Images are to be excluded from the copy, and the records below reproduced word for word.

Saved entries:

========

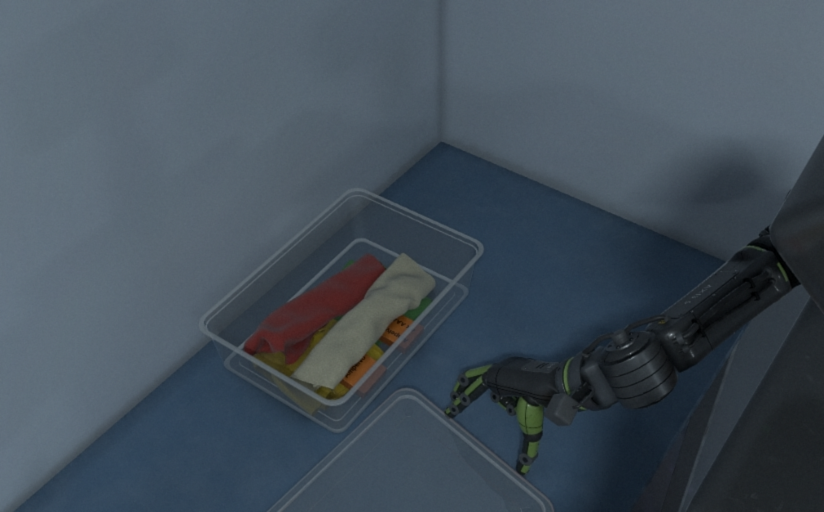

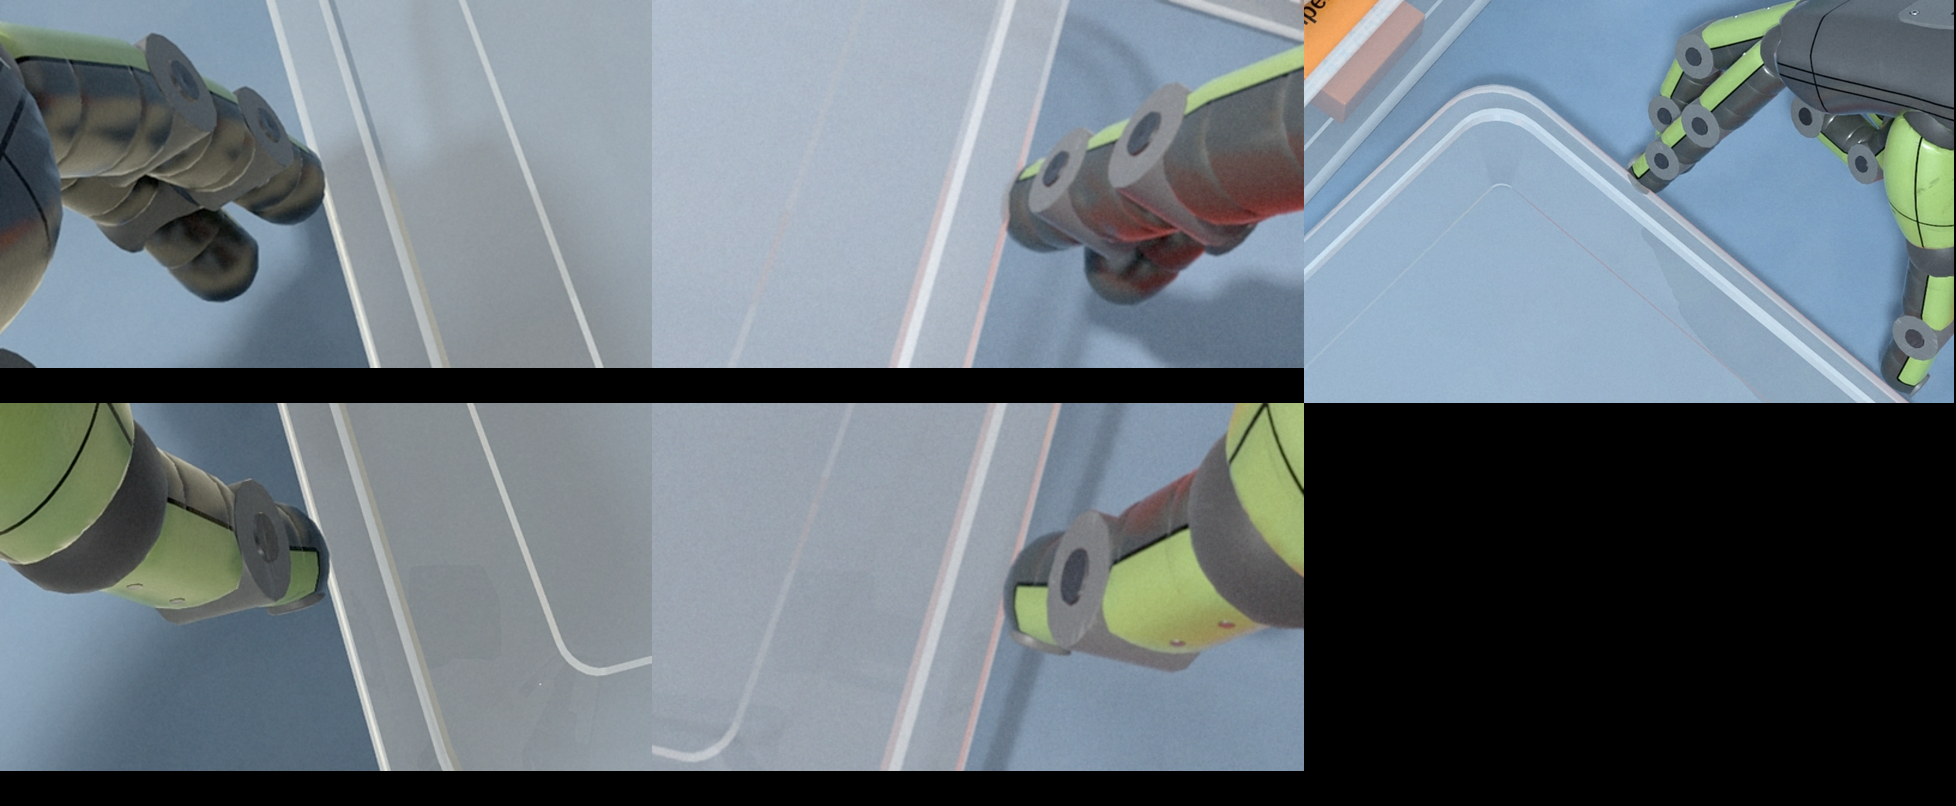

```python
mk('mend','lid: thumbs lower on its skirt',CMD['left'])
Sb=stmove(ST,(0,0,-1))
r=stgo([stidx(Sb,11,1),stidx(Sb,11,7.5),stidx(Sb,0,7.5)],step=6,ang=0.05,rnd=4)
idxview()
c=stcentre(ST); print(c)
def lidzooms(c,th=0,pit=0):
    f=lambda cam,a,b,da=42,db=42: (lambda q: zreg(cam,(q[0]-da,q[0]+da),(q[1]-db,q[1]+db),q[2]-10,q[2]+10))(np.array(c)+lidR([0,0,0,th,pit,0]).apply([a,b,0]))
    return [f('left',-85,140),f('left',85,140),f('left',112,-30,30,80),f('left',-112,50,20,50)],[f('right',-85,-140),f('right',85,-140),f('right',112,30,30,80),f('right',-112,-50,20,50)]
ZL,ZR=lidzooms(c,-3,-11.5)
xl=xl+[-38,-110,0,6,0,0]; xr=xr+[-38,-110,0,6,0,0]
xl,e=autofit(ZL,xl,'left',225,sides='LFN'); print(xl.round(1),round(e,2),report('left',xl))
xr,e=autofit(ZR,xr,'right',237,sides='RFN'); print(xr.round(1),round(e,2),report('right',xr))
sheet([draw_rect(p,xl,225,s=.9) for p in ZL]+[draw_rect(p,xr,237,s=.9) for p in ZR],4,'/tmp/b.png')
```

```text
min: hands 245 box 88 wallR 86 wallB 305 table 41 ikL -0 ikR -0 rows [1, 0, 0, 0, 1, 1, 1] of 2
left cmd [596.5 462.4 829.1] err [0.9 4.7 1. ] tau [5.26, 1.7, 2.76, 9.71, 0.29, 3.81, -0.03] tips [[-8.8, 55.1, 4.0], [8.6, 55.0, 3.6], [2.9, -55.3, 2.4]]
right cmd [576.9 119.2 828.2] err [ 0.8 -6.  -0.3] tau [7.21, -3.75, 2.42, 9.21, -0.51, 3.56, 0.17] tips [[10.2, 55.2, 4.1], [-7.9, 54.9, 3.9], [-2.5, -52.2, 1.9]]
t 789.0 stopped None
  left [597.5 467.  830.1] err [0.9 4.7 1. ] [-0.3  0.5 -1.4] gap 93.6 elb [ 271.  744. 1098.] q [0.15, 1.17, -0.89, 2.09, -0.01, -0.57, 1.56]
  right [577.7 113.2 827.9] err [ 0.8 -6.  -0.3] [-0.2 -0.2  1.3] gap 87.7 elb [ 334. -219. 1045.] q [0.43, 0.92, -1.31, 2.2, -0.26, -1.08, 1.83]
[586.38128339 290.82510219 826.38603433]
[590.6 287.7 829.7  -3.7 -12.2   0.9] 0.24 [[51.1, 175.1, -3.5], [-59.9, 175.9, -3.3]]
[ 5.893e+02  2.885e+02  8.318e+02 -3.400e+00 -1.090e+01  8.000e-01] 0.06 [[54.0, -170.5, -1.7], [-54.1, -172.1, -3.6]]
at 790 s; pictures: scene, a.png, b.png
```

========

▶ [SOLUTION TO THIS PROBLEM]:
```python
mk('mend','lid: thumbs lower on its skirt',CMD['left'])
Sb=stmove(ST,(0,0,-1))
r=stgo([stidx(Sb,11,1),stidx(Sb,11,7.5),stidx(Sb,0,7.5)],step=6,ang=0.05,rnd=4)
idxview()
c=stcentre(ST); print(c)
def lidzooms(c,th=0,pit=0):
    f=lambda cam,a,b,da=42,db=42: (lambda q: zreg(cam,(q[0]-da,q[0]+da),(q[1]-db,q[1]+db),q[2]-10,q[2]+10))(np.array(c)+lidR([0,0,0,th,pit,0]).apply([a,b,0]))
    return [f('left',-85,140),f('left',85,140),f('left',112,-30,30,80),f('left',-112,50,20,50)],[f('right',-85,-140),f('right',85,-140),f('right',112,30,30,80),f('right',-112,-50,20,50)]
ZL,ZR=lidzooms(c,-3,-11.5)
xl=xl+[-38,-110,0,6,0,0]; xr=xr+[-38,-110,0,6,0,0]
xl,e=autofit(ZL,xl,'left',225,sides='LFN'); print(xl.round(1),round(e,2),report('left',xl))
xr,e=autofit(ZR,xr,'right',237,sides='RFN'); print(xr.round(1),round(e,2),report('right',xr))
sheet([draw_rect(p,xl,225,s=.9) for p in ZL]+[draw_rect(p,xr,237,s=.9) for p in ZR],4,'/tmp/b.png')
```

```text
min: hands 245 box 88 wallR 86 wallB 305 table 41 ikL -0 ikR -0 rows [1, 0, 0, 0, 1, 1, 1] of 2
left cmd [596.5 462.4 829.1] err [0.9 4.7 1. ] tau [5.26, 1.7, 2.76, 9.71, 0.29, 3.81, -0.03] tips [[-8.8, 55.1, 4.0], [8.6, 55.0, 3.6], [2.9, -55.3, 2.4]]
right cmd [576.9 119.2 828.2] err [ 0.8 -6.  -0.3] tau [7.21, -3.75, 2.42, 9.21, -0.51, 3.56, 0.17] tips [[10.2, 55.2, 4.1], [-7.9, 54.9, 3.9], [-2.5, -52.2, 1.9]]
t 789.0 stopped None
  left [597.5 467.  830.1] err [0.9 4.7 1. ] [-0.3  0.5 -1.4] gap 93.6 elb [ 271.  744. 1098.] q [0.15, 1.17, -0.89, 2.09, -0.01, -0.57, 1.56]
  right [577.7 113.2 827.9] err [ 0.8 -6.  -0.3] [-0.2 -0.2  1.3] gap 87.7 elb [ 334. -219. 1045.] q [0.43, 0.92, -1.31, 2.2, -0.26, -1.08, 1.83]
[586.38128339 290.82510219 826.38603433]
[590.6 287.7 829.7  -3.7 -12.2   0.9] 0.24 [[51.1, 175.1, -3.5], [-59.9, 175.9, -3.3]]
[ 5.893e+02  2.885e+02  8.318e+02 -3.400e+00 -1.090e+01  8.000e-01] 0.06 [[54.0, -170.5, -1.7], [-54.1, -172.1, -3.6]]
at 790 s; pictures: scene, a.png, b.png
```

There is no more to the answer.